But it hasn't all been gadding about recently. There's been some knitting and related activity going on.
At the Woolfest (seems ages ago now), one of my purchases was some Socka sock wool. It came with us on holiday, and began to be a sock patterned with a chevron stitch design. It looked awful and felt uncomfortable, so it was unravelled, and another start made with another lacy sort of stitch. By the time the foot was complete, it was again obvious that it was all wrong - the stitch pattern didn't show up, and the colour changes in the yarn didn't show up properly either.
So it became a pair of excellent plain stocking stitch socks -
All other sock knitters seem to produce fancy patterned socks, often in multi-coloured yarn, but it never seems to work out for me - *sniff*.
On the needle at the moment is a first attempt at intarsia -
This is most of the back of a jersey in Shetland wool. The black and grey are natural colours, the rest are home-dyed (some of the yarns were just recently dyed in the fibre and spun afterwards), and the yarns are not all a uniform thickness, but in small areas they seem to go OK together. To use one of my mother's pet phrases - it'll be all right when it's pressed.
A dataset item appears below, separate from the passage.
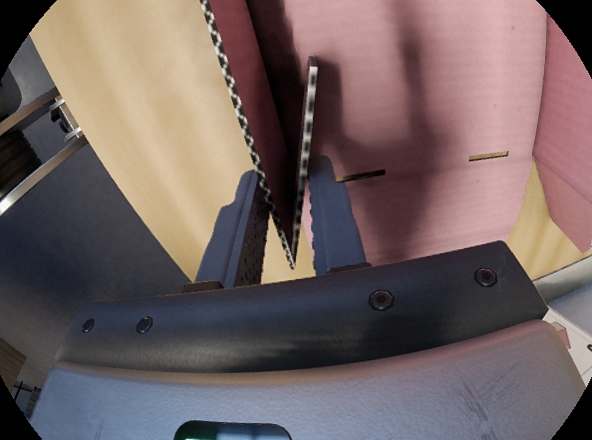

The original plan was to knit a long-sleeved jersey, all in the same sort of squares. But I'm already bored with it, so it might just be a sleeveless tank-top. It's my current TV knitting - and even though the knitting is boring, it's more interesting than the TV programmes. The other evening I switched on what looked like a gardening programme, only to find it was actually an extended advert for a stately home; one that we have visited, and thought was rather dull for the huge entrance charge (all the interesting bits are "Private"), and which continues to bang on about a film made there a generation ago, which some of us have never seen, and now never want to. It made an ancient edition of "Anim*l, Veget*ble, Miner*l" look fascinating in comparison.
(Other personal views may be available.)
3 comments:
Less is certainly more with the socks, the colour changes are wonderfully rich and don't need jazzy textures, to my mind.
The coat of many colours is lovely too; I always like slipovers (I prefer that name to 'tank top', which always puts me in mind of 70s acrylic in brown and orange), they are very versatile and unencumbering!
The jury's still out on the multi-colour slipover - my preference is really for quite restricted colour schemes; but Kaffe and Brandon reckon "when in doubt, use more colours", and there are all these single balls of wool...
Do finish the entire jersey -- you'll be glad! Plain sleeves would be ok, I guess!